Quelques études, surtout des données de registre, ne montrent pas de sur-risque de récidive de cancer, mais avec une médiane entre l'antécédent de cancer et le traitement par thérapie ciblée d'au moins 5 ans (tableau). Une méta-analyse récente confirme ces données rassurantes et conforte sur la bonne sélection des patients avec antécédent de cancer pour l'instauration d'une thérapie ciblée, tout en soulignant que peu de données sont disponibles avec des cancers plus récents et avec des agents biologiques autres que les anti-TNF, puisque ce sont les premiers utilisés [3]. Le choix d'un inhibiteur de JAK après la survenue d'un cancer n'est à considérer qu'en l'absence d'autres options.
Traitement ciblé en cours de prise en charge d'un cancer
Peu de données sont disponibles sur l'utilisation des thérapies ciblées dans un contexte de cancer actif, prescrites au cas par cas, quelquefois dans des situations palliatives, en surveillant davantage le risque de complications (cytopénie, cytolyse, infection) que l'impact sur la pathologie néoplasique à ce stade.
Mais l'arrivée des immunothérapies anticancéreuses, notamment les inhibiteurs de checkpoint immunitaires, engendre de nouveaux défis. En effet, ces traitements peuvent induire des complications inflammatoires variées, dont des rhumatismes inflammatoires qui miment nos RIC classiques [4]. De la même façon, il existe un risque de poussée d'environ 50 % d'un RIC préexistant, qui peut nécessiter dans de rares cas un traitement ciblé [5]. À ce jour, c'est avec les anti-TNF et les anti-IL-6R que l'on a le plus de données dans la gestion des effets indésirables immunomédiés, et nos collègues oncologues évaluent dans des essais cliniques l'effet synergique possible de ces agents biologiques avec les inhibiteurs de checkpoint ou leur effet limitant de la toxicité inflammatoire particulièrement marquée de la double immunothérapie anticancéreuse [6, 7]. Ces données nous aideront certainement dans nos prescriptions de thérapies ciblées dans un contexte de cancer récent.
Une décision partagée
On n'insistera jamais assez sur l'importance d'une décision partagée, particulièrement dans ce contexte de cancer. La collaboration étroite avec l'oncologue, qui donnera son avis sur les facteurs pronostiques et le risque de récidive du patient, sera à mettre en balance avec la qualité de vie et les souhaits de ce dernier. C'est la discussion de ces éléments et des différentes options thérapeutiques possibles avec le patient qui sera au cœur de la décision (figure).
Quelles recommandations ?
Depuis quelques années, les fiches pratiques du CRI, élaborées et régulièrement mises à jour par un groupe d'experts de plusieurs spécialités, nous apportent une aide précieuse pour la gestion des traitements ciblés dans telle ou telle situation, comme celle d'un antécédent de cancer [8]. Ainsi, pour chaque classe thérapeutique, on peut se référer à la section spécifique sur les néoplasies solides ou les hémopathies pour connaître les données actualisées, et une conduite à tenir est proposée.
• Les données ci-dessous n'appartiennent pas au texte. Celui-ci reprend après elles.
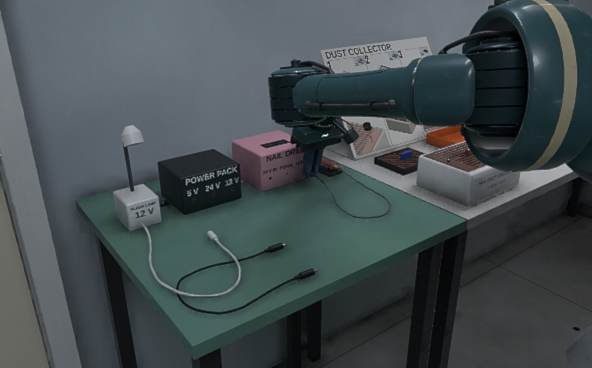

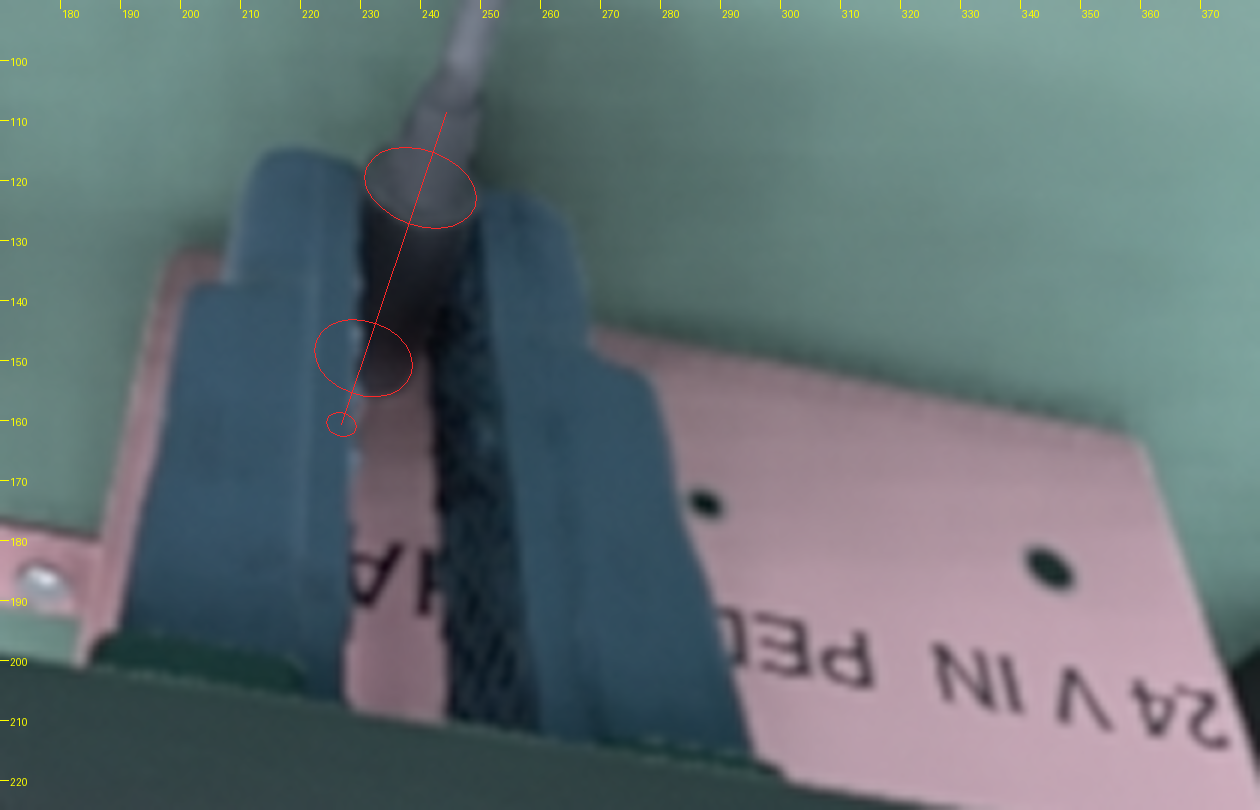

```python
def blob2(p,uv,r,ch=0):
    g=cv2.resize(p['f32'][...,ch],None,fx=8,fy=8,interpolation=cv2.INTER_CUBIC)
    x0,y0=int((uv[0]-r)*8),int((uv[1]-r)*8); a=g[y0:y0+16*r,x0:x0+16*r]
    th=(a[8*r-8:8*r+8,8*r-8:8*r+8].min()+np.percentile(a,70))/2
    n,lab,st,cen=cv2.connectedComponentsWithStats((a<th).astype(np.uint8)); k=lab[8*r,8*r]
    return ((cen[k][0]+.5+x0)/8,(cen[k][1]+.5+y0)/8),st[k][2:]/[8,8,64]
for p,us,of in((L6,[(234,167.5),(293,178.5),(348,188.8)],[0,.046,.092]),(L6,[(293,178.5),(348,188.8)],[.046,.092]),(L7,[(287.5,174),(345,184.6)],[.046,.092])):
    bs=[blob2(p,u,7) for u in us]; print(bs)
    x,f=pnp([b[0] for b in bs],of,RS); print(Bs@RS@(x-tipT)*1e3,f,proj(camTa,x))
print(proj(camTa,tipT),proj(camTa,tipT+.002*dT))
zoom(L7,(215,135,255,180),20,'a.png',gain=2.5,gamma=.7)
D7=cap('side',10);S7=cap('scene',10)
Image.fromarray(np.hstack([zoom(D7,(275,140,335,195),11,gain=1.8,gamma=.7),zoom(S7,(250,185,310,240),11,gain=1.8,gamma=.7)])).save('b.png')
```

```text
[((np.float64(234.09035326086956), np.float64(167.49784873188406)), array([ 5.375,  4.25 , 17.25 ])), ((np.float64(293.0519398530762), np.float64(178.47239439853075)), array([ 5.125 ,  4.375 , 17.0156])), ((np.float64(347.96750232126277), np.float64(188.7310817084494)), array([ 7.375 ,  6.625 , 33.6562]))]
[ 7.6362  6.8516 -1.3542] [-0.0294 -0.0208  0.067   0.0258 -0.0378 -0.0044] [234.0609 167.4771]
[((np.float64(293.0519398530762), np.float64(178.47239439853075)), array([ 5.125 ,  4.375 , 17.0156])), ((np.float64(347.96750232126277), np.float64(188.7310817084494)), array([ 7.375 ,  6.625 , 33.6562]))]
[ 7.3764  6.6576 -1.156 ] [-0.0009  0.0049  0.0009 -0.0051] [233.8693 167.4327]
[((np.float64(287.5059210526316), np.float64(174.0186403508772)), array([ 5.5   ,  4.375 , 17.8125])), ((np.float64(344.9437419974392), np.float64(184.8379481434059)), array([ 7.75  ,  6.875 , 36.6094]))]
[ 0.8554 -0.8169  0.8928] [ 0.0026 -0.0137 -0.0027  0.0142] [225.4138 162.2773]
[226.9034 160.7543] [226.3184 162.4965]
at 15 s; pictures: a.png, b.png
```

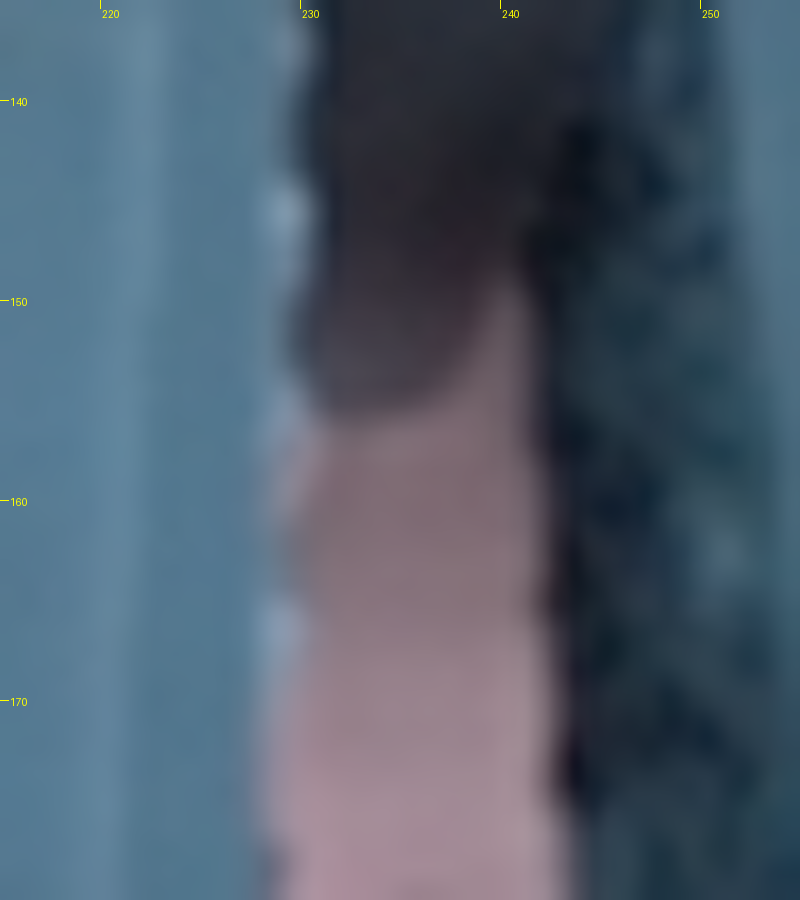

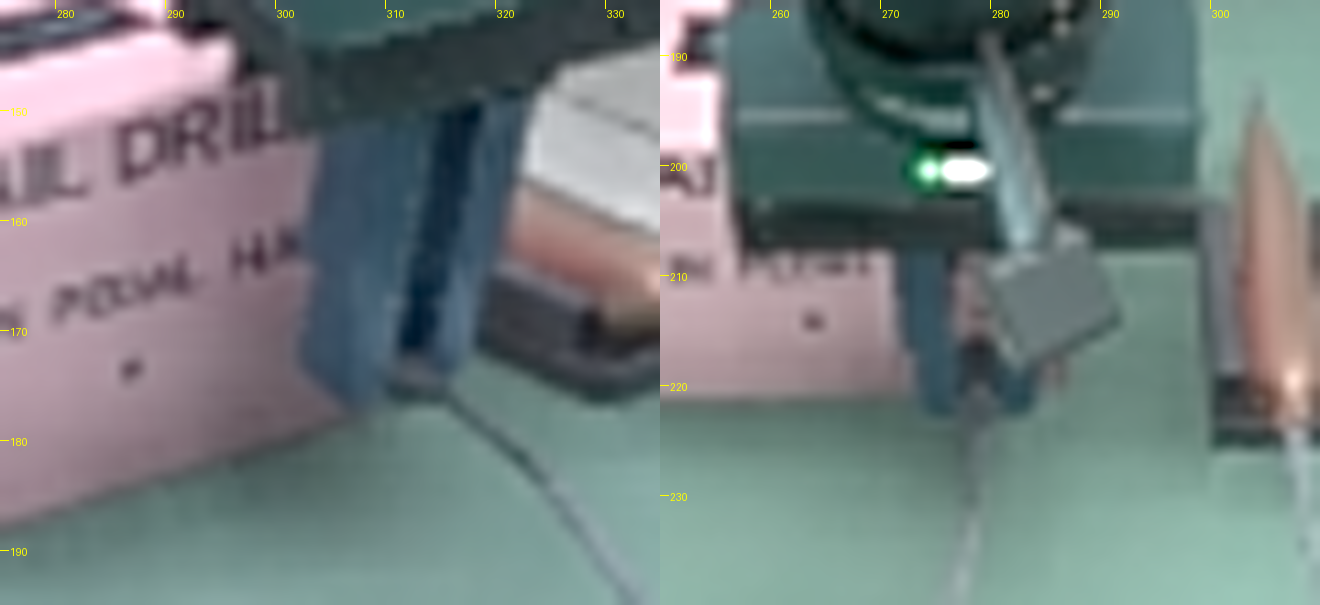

Une revue de la littérature a synthétisé les différentes propositions d'utilisation des DMARD dans un contexte de cancer, avec une certaine hétérogénéité [9]. Les recommandations de l'ACR mentionnent une préférence du rituximab en cas d'antécédent de syndrome lymphoprolifératif et la possibilité d'utiliser des agents biologiques en cas de cancer traité de façon curative, sans signe de maladie résiduelle à 5 ans [10]. Récemment, l'EULAR s'est lancée dans cette problématique de prescription des thérapies ciblées dans un contexte de cancer récent, avec le souhait de développer les premières recommandations sur le sujet, qui seront présentées en 2023. En se fondant sur une revue exhaustive de la littérature et l'avis d'experts, ces recommandations se voudront pratiques pour les cliniciens et gommeront, on l'espère, le fameux seuil des 5 ans.